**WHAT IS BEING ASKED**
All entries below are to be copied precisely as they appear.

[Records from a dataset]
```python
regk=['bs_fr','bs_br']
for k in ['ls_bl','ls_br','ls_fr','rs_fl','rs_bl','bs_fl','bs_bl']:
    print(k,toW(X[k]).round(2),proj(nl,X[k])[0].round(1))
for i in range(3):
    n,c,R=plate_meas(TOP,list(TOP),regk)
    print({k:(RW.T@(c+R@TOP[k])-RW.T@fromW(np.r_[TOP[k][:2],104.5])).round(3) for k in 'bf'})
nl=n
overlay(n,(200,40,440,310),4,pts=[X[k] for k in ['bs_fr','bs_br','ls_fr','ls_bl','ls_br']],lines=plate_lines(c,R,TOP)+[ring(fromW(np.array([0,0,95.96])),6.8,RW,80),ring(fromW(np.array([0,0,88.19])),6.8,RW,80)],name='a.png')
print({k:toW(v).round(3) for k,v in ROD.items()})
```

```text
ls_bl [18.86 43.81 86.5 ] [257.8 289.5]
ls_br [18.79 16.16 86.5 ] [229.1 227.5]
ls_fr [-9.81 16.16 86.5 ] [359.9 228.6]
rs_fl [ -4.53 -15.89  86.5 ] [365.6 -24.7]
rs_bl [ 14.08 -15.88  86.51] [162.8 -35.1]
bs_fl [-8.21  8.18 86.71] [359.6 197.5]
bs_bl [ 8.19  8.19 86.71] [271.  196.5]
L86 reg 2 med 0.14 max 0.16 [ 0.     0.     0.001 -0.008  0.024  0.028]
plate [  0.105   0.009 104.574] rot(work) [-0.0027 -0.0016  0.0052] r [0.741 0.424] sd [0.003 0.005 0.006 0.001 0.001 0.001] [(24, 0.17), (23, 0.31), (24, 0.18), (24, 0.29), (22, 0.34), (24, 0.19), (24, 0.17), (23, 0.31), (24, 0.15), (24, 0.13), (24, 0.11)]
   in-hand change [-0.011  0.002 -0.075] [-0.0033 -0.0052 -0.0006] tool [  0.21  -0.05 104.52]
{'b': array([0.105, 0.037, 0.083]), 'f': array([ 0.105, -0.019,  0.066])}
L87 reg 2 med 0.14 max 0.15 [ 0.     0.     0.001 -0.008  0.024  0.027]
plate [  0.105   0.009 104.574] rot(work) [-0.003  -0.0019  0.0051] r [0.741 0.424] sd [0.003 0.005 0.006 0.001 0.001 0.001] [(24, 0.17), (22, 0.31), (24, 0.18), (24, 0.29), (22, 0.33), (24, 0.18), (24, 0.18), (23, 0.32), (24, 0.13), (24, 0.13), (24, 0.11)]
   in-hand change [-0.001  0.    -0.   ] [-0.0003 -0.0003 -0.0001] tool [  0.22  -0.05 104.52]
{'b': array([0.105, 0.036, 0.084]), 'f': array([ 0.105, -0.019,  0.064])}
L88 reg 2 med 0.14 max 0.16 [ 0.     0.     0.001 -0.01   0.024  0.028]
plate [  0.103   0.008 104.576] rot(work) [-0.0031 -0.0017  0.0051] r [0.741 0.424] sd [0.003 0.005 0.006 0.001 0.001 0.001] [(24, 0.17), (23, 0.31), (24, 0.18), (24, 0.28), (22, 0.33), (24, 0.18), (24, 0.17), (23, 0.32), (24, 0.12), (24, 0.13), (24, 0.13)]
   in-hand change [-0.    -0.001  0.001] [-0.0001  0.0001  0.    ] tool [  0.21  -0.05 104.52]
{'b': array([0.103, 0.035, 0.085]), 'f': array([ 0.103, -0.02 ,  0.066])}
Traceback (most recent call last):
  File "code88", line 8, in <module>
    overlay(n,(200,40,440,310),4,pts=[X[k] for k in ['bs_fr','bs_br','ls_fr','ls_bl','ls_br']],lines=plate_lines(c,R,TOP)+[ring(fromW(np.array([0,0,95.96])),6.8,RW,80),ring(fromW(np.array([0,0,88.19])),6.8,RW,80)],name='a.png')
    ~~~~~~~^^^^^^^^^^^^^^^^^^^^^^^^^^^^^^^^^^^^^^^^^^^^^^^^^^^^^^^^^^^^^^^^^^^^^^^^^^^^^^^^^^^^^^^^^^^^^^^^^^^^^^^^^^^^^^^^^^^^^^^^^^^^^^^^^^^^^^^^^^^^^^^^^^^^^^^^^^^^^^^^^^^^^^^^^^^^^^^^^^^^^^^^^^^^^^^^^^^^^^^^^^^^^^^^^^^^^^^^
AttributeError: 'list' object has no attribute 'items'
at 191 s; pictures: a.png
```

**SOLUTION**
```python
regk=['bs_fr','bs_br']
for k in ['ls_bl','ls_br','ls_fr','rs_fl','rs_bl','bs_fl','bs_bl']:
    print(k,toW(X[k]).round(2),proj(nl,X[k])[0].round(1))
for i in range(3):
    n,c,R=plate_meas(TOP,list(TOP),regk)
    print({k:(RW.T@(c+R@TOP[k])-RW.T@fromW(np.r_[TOP[k][:2],104.5])).round(3) for k in 'bf'})
nl=n
overlay(n,(200,40,440,310),4,pts=[X[k] for k in ['bs_fr','bs_br','ls_fr','ls_bl','ls_br']],lines=plate_lines(c,R,TOP)+[ring(fromW(np.array([0,0,95.96])),6.8,RW,80),ring(fromW(np.array([0,0,88.19])),6.8,RW,80)],name='a.png')
print({k:toW(v).round(3) for k,v in ROD.items()})
```

```text
ls_bl [18.86 43.81 86.5 ] [257.8 289.5]
ls_br [18.79 16.16 86.5 ] [229.1 227.5]
ls_fr [-9.81 16.16 86.5 ] [359.9 228.6]
rs_fl [ -4.53 -15.89  86.5 ] [365.6 -24.7]
rs_bl [ 14.08 -15.88  86.51] [162.8 -35.1]
bs_fl [-8.21  8.18 86.71] [359.6 197.5]
bs_bl [ 8.19  8.19 86.71] [271.  196.5]
L86 reg 2 med 0.14 max 0.16 [ 0.     0.     0.001 -0.008  0.024  0.028]
plate [  0.105   0.009 104.574] rot(work) [-0.0027 -0.0016  0.0052] r [0.741 0.424] sd [0.003 0.005 0.006 0.001 0.001 0.001] [(24, 0.17), (23, 0.31), (24, 0.18), (24, 0.29), (22, 0.34), (24, 0.19), (24, 0.17), (23, 0.31), (24, 0.15), (24, 0.13), (24, 0.11)]
   in-hand change [-0.011  0.002 -0.075] [-0.0033 -0.0052 -0.0006] tool [  0.21  -0.05 104.52]
{'b': array([0.105, 0.037, 0.083]), 'f': array([ 0.105, -0.019,  0.066])}
L87 reg 2 med 0.14 max 0.15 [ 0.     0.     0.001 -0.008  0.024  0.027]
plate [  0.105   0.009 104.574] rot(work) [-0.003  -0.0019  0.0051] r [0.741 0.424] sd [0.003 0.005 0.006 0.001 0.001 0.001] [(24, 0.17), (22, 0.31), (24, 0.18), (24, 0.29), (22, 0.33), (24, 0.18), (24, 0.18), (23, 0.32), (24, 0.13), (24, 0.13), (24, 0.11)]
   in-hand change [-0.001  0.    -0.   ] [-0.0003 -0.0003 -0.0001] tool [  0.22  -0.05 104.52]
{'b': array([0.105, 0.036, 0.084]), 'f': array([ 0.105, -0.019,  0.064])}
L88 reg 2 med 0.14 max 0.16 [ 0.     0.     0.001 -0.01   0.024  0.028]
plate [  0.103   0.008 104.576] rot(work) [-0.0031 -0.0017  0.0051] r [0.741 0.424] sd [0.003 0.005 0.006 0.001 0.001 0.001] [(24, 0.17), (23, 0.31), (24, 0.18), (24, 0.28), (22, 0.33), (24, 0.18), (24, 0.17), (23, 0.32), (24, 0.12), (24, 0.13), (24, 0.13)]
   in-hand change [-0.    -0.001  0.001] [-0.0001  0.0001  0.    ] tool [  0.21  -0.05 104.52]
{'b': array([0.103, 0.035, 0.085]), 'f': array([ 0.103, -0.02 ,  0.066])}
Traceback (most recent call last):
  File "code88", line 8, in <module>
    overlay(n,(200,40,440,310),4,pts=[X[k] for k in ['bs_fr','bs_br','ls_fr','ls_bl','ls_br']],lines=plate_lines(c,R,TOP)+[ring(fromW(np.array([0,0,95.96])),6.8,RW,80),ring(fromW(np.array([0,0,88.19])),6.8,RW,80)],name='a.png')
    ~~~~~~~^^^^^^^^^^^^^^^^^^^^^^^^^^^^^^^^^^^^^^^^^^^^^^^^^^^^^^^^^^^^^^^^^^^^^^^^^^^^^^^^^^^^^^^^^^^^^^^^^^^^^^^^^^^^^^^^^^^^^^^^^^^^^^^^^^^^^^^^^^^^^^^^^^^^^^^^^^^^^^^^^^^^^^^^^^^^^^^^^^^^^^^^^^^^^^^^^^^^^^^^^^^^^^^^^^^^^^^^
AttributeError: 'list' object has no attribute 'items'
at 191 s; pictures: a.png
```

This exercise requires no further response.